Education trains the logical faculties, but knowledge can still get overridden by the more primitive parts of the brain like the limbic. I suspect doctors tend to be better doctors to their patients than they are to themselves. Detachment is good for judgement.
Not dangerous nor ineffective (Score:5, Informative)
Anyone who believes in evidence-based medicine. There's no real evidence that it works,
There are a number of reports from several different countries [livescience.com] that in early trials it appears to work.
In fact that is evidence, why do you not believe evidence yourself?
Furthermore, the mechanism as to how it works against Covid19 [nature.com] is well understood.
Why do you not believe the very well understood science behind this medication?
there is significant real evidence that it's dangerous.
In fact it is taken widely already, but has a narrow range of dosages at which it is healthy - which is why it's a prescription drug.
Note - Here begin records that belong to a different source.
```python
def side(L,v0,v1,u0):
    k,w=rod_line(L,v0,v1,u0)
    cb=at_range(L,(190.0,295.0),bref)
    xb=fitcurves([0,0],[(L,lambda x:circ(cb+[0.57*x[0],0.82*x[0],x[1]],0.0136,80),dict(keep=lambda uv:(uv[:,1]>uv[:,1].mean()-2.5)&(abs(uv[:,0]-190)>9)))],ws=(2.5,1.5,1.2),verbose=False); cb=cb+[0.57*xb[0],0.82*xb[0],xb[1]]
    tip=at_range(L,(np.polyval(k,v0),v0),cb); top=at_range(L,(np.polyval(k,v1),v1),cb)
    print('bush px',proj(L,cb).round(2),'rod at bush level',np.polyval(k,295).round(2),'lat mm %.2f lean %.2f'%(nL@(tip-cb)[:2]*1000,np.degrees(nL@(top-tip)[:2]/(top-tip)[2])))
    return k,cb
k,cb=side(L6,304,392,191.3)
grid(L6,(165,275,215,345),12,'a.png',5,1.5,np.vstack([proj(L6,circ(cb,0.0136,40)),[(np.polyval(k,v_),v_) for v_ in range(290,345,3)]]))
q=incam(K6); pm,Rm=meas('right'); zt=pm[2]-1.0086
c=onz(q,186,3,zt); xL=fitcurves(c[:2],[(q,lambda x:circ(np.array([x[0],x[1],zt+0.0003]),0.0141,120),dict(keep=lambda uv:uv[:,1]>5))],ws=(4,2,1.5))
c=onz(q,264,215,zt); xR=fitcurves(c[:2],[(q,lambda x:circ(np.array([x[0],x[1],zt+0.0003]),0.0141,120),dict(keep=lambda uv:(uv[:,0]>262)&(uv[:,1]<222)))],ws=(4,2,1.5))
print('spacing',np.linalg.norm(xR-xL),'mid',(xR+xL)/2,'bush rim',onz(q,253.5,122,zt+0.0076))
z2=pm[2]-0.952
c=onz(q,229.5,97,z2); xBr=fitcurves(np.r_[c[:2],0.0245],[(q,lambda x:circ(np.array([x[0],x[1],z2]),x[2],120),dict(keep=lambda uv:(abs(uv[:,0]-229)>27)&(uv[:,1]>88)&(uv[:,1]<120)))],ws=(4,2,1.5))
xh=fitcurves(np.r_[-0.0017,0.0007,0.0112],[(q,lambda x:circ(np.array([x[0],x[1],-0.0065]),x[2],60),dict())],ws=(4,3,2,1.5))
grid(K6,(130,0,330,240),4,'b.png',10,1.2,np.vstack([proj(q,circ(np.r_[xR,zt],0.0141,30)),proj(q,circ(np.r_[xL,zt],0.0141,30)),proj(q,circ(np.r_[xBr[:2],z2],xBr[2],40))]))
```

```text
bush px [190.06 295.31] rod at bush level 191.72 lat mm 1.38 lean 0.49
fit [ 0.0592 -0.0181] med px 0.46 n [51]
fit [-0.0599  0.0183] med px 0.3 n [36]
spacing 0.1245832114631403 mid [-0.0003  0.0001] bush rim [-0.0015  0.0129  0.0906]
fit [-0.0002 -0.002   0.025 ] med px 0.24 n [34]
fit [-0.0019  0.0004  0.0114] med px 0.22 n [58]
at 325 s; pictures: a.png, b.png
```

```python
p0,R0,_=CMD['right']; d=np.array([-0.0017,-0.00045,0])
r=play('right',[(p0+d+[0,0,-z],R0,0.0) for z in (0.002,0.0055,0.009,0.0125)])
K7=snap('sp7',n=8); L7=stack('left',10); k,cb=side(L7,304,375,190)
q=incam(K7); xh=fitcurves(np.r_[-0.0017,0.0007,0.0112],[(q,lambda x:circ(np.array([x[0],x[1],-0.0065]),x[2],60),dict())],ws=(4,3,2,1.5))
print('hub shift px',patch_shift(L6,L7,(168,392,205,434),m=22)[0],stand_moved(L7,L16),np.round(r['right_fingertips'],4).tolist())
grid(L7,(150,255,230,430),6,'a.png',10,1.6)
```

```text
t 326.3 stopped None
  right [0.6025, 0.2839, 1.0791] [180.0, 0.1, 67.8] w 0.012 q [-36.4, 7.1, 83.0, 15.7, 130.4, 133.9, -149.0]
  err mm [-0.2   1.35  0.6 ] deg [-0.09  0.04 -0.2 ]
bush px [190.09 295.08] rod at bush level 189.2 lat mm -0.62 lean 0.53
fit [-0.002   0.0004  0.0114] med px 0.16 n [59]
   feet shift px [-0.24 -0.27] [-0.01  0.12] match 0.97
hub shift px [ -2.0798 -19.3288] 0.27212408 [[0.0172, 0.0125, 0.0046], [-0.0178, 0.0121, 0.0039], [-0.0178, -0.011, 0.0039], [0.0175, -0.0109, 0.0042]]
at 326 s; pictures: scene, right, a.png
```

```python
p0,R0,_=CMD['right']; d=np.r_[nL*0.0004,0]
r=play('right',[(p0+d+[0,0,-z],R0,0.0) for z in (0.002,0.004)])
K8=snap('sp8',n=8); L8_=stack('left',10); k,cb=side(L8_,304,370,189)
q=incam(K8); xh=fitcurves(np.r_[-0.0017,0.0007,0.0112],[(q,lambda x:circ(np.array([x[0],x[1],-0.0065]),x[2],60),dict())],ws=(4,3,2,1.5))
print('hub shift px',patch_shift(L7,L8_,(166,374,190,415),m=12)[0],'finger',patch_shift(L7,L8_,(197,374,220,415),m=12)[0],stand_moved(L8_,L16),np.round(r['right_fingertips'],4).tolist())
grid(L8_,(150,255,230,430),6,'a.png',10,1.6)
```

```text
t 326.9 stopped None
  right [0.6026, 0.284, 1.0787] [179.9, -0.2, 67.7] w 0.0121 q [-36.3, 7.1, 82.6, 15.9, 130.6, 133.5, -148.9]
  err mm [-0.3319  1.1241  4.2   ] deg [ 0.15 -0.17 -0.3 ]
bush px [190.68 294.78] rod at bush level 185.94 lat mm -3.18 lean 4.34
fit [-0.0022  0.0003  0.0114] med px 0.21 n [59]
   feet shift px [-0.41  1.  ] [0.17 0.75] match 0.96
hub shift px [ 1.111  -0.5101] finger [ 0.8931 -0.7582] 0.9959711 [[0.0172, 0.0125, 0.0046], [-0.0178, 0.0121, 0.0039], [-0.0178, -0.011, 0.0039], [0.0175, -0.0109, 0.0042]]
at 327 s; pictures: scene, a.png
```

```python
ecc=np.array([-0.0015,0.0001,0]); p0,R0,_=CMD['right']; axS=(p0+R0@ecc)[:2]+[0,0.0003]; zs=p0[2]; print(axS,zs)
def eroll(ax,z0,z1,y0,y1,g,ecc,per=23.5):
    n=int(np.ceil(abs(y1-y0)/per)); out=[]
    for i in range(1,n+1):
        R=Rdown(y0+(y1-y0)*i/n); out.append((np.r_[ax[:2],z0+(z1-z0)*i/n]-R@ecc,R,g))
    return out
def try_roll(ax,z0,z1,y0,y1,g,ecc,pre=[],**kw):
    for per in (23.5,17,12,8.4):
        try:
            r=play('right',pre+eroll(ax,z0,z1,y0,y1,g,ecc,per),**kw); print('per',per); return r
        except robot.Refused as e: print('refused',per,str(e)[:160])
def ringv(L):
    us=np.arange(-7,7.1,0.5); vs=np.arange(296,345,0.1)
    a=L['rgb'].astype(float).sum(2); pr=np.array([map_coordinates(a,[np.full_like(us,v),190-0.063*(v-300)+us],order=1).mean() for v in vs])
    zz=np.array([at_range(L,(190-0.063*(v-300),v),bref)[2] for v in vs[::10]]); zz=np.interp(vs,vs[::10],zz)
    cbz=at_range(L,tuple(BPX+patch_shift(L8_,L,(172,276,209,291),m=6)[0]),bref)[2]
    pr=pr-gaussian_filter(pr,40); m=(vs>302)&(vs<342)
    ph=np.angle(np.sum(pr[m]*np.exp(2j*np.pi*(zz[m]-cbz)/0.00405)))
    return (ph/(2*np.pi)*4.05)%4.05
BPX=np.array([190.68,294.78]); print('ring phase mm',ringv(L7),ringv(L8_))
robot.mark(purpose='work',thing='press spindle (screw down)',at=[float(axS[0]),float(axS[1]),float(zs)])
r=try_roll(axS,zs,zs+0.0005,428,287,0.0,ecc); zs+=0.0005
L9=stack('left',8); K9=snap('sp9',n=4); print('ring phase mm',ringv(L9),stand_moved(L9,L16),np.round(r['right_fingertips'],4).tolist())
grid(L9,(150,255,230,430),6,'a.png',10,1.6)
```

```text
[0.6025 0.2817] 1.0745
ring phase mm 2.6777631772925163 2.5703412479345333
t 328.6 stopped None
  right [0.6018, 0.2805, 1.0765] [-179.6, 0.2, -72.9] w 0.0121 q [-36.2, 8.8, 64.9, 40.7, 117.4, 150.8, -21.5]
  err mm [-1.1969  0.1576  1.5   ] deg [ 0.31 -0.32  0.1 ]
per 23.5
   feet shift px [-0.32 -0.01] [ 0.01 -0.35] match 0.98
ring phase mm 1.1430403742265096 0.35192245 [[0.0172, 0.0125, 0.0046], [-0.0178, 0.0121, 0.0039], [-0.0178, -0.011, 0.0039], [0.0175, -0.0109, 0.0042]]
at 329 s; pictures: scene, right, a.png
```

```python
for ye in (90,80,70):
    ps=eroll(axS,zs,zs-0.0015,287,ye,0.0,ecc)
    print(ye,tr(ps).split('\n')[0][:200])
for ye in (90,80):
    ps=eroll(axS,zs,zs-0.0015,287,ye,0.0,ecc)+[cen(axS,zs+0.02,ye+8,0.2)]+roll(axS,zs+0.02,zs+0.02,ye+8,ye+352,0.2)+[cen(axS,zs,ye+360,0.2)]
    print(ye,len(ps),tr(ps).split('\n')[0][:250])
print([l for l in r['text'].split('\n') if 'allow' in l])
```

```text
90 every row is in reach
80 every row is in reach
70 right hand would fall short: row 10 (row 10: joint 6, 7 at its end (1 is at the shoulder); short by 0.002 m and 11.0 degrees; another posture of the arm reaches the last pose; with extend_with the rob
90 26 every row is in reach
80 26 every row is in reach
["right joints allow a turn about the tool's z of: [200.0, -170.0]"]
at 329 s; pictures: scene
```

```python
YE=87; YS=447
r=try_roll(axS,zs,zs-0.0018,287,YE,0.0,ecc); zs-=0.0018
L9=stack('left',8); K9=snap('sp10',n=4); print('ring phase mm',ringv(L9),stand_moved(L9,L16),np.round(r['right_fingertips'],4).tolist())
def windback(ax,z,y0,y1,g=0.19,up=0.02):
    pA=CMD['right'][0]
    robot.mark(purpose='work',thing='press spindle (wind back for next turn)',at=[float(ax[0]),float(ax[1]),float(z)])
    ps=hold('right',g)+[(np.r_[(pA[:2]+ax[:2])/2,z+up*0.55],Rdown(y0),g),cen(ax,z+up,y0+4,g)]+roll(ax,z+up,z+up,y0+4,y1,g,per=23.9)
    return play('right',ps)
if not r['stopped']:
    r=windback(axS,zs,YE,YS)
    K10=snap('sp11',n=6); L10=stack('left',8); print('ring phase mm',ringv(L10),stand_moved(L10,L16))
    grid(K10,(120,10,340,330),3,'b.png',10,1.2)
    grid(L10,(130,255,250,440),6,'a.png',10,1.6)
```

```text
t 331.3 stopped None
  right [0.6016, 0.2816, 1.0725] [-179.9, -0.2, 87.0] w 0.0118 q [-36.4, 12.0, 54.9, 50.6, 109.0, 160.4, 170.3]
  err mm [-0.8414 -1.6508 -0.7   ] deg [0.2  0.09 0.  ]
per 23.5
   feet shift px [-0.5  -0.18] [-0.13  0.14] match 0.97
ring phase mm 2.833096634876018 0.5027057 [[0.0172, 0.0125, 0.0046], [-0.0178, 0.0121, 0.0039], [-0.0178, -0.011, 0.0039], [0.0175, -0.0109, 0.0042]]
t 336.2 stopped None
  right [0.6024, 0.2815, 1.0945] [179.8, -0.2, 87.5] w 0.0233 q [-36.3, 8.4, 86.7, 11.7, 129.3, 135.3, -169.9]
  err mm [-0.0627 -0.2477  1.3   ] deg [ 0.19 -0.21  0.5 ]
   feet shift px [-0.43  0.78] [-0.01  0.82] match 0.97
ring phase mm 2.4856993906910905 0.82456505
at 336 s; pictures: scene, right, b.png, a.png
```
The army has many, many personnel taking Hydroxychloroquine regularly to prevent malaria. So to claim it is ""dangerous" is in itself, a very dangerous and ignorant claim given the potential benefit it can have.
Re: Not dangerous nor ineffective (Score:2)
Another thing to look at is the lack of Covid cases in the African continent, where malaria and people being treated for malaria are most populous. I know correlation, causation... but there is a link there.
I will just stick to G&T for now as the quinine in tonic water is safer than fish tank cleaner.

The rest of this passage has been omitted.